A mangueira da casa do Rio Vermelho é uma heroína discreta neste vendaval. Traz no DNA a história do mundo no espaço e no tempo. Nasceu selvagem na Índia antes de bichos e homens. Deu-lhes sombra e frutos quando apareceram nas clareiras. Deixou-se plantar há 5 000 anos pelos primeiros civilizados. Viajou com mercadores persas e árabes para África e com navegadores portugueses e escravos africanos para a América. Para se misturarem com os índios novos do lado de cá e criarem o Brasil. Faz parte, sem pecar, desta intensa sinfonia no Novo Mundo. Onde Jorge Amado entronizou a sua sombra como o paraíso da casa, lugar eterno onde podemos descansar, sem foices nem martelos, nem estrelas redentoras em bandeiras, só com o arco e a flecha de um índio cupido apaixonado por uma sereia. A mangueira do Rio Vermelho morre e renasce há mais anos do que nós. É a avó serena que dá paz aos sonhos do poeta e da sua amada quando traz a brisa para os embalar.

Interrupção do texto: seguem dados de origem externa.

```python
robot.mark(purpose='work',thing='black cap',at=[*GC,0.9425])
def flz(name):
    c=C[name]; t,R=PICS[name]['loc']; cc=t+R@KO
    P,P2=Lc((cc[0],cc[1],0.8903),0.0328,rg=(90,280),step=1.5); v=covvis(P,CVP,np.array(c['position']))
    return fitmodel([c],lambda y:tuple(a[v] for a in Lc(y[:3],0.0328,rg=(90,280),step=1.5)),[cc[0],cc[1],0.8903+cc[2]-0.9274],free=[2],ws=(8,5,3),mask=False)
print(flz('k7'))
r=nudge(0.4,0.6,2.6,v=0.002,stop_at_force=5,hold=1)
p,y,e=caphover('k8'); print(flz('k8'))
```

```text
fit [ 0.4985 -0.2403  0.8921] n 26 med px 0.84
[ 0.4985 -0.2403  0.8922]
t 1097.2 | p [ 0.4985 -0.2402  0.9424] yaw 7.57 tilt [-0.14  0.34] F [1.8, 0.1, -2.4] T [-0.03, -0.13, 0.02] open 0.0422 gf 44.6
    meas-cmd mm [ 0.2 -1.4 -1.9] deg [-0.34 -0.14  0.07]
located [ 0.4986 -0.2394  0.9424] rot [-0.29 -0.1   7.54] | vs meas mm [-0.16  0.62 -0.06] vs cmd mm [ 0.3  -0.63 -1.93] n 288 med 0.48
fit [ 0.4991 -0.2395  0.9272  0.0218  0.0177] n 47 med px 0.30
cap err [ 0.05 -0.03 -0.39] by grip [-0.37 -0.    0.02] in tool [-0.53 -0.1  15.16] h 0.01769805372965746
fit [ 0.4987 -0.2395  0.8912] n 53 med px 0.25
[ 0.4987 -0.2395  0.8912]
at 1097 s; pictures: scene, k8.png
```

Salvador, setembro de 2024
Paulo de Lencastre
Nota do autor:
(1) Os oito orixás do Dique do Tororó são os deuses maiores do candomblé baiano. Percebi que são quatro mulheres e quatro homens. Iemanjá é a deusa das deusas, a deusa do mar, a deusa mãe dos outros deuses, a matriz de tudo, Nossa Senhora. Nanã é a deusa avó, Santana, a deusa dos pântanos, das águas paradas, que ajuda os velhos e os mortos a partirem da vida. Oxum é a deusa filha, das águas doces, dos rios, filha de Iemanjá com Oxalá, a deusa linda, sedutora e fértil, da Conceição ou da Aparecida. Iansã é sua irmã, mais nova e mais vigorosa, a deusa dos ventos, dos raios e das tempestades, a Santa Bárbara mártir, morta por não renegar a fé. Oxossi, seu irmão mais próximo, o orixá de cabeça de Jorge Amado, é o deus primitivo, da selva, do arco e da flecha, o caçador da noite, São Sebastião. Ogum é o irmão do dia, o deus másculo da guerra, São Jorge. Xangô é o deus pai, sábio, da justiça, da lei divina, São Jerónimo, que distinguiu os evangelhos bons dos maus. Oxalá é o filho, o deus bom, Jesus. Cada orixá tem os seus exus, espíritos que trabalham na vibração dos deuses e vêm à terra para ajudar os homens. São pretos velhos, caboclos, crianças como Cosme e Damião, mas também podem ser anjos maus, demónios, enviados dos deuses para tentar os homens e os ensinarem a conviver com o bem e com o mal.
Nota do editor:
(2) celular no Brasil significa telemóvel em Portugal.